Despertamos pronto para ir a desayunar y poder visitar con calma la abadía. El desayuno fue de lo más correcto, por más que peculiar, tratando de averiguar qué eran muchas de las cosas que nos servían. Los letreros en alemán no ayudan mucho en esto. Barnabas optó por inflarse de embutidos, que era algo seguro en cuanto a sabor, yo provoqué una fuerte mengua de mermelada de albaricoque, producto típico local, y Eli... bueno, Eli comió alguna cosilla. No me entretendré en hablar de la visita a la abadía, pues ya he relatado algunas cosas, pero baste saber que me encantó y desde luego reemprendí el viaje con cierta nostalgia, en parte por estar alcanzándose ya el final y en parte por el precioso lugar que dejaba atrás. Vida tranquila dedicada al trabajo en el campo y cuantos libros pueda soñar. De no ser por lo del celibato, es el tipo de vida ideal.
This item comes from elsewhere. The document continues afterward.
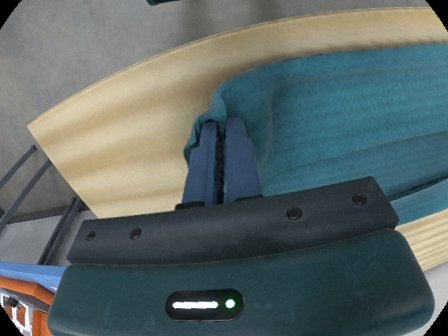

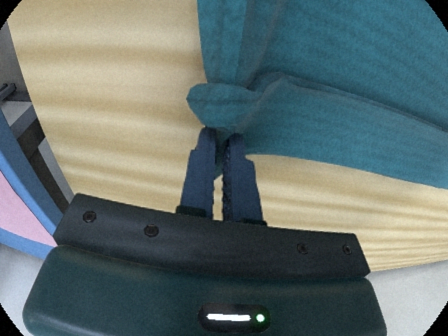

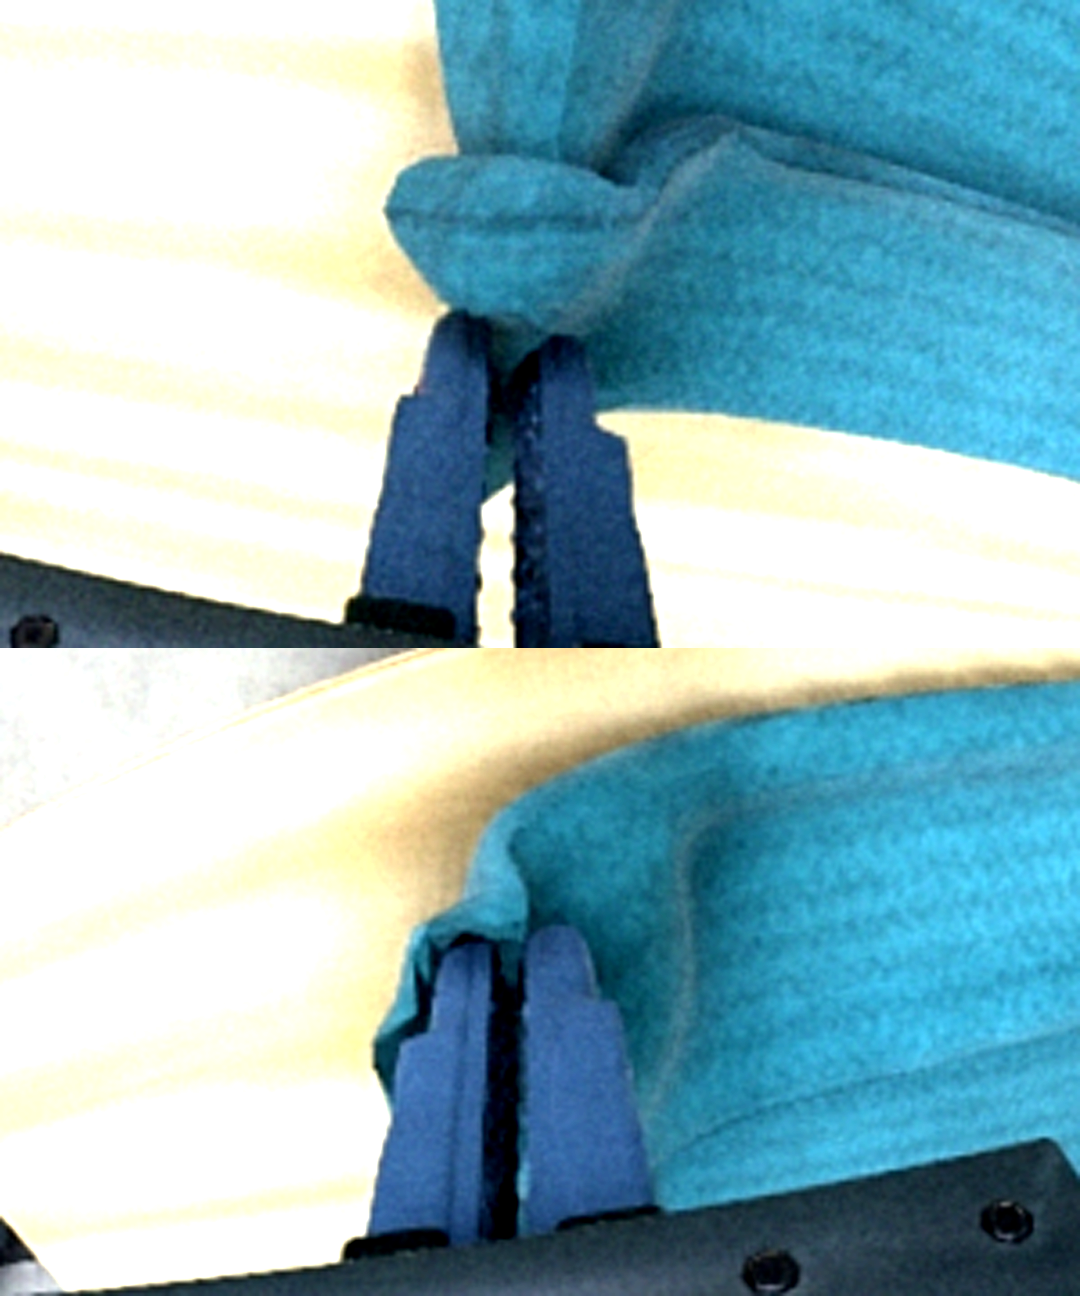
Pero el viaje es el viaje, así que descendimos al pueblo, rodeamos la abadía, atravesamos el puente y proseguimos etapa por el margen izquierdo. Esta etapa no ofrece nada en particular salvo un par de cosas: La primera, que se atraviesa el pequeño pueblecito de Willendorf. Para cualquier aficionado a la arqueología esto debería ser una especie de peregrinación a uno de los lugares marcados en rojo fluorescente en los libros de prehistoria, famoso por la Venus hallada casi única en su género. La realidad resulta algo decepcionante, pero más por las ilusiones que uno pudiere haber puesto en su visita que por lo que resulta el pueblo en sí. Nos llamó la atención lo reducido de sus dimensiones y la rareza de sus gentes, que ponen a disposición del viajero botellas de licor con vasitos en alacenas perfectamente al alcance, y a precios escanadalosamente asequibles. Dan por descontada la honradez de los viajeros, pero a estas alturas del viaje esto ya no constituía motivo de admiración. Bello país este, y digno de confianza.
La segunda cosa interesante es de tipo paisajista, y lo constituyen las extensiones de viñas hasta donde se alcanza la vista, ricos vergeles cargados de uva de delicioso aspecto, lugares magníficos donde parar un rato a la sombra de los pámpanos para reposar un rato. Por doquiera que íbamos, campos y campos de vides y bodegas donde se ofrecen vinos a buen precio. Sólo por falta de espacio en las alforjas obviamos una parada en la primera bodega para degustar y llevarnos algunas botellas.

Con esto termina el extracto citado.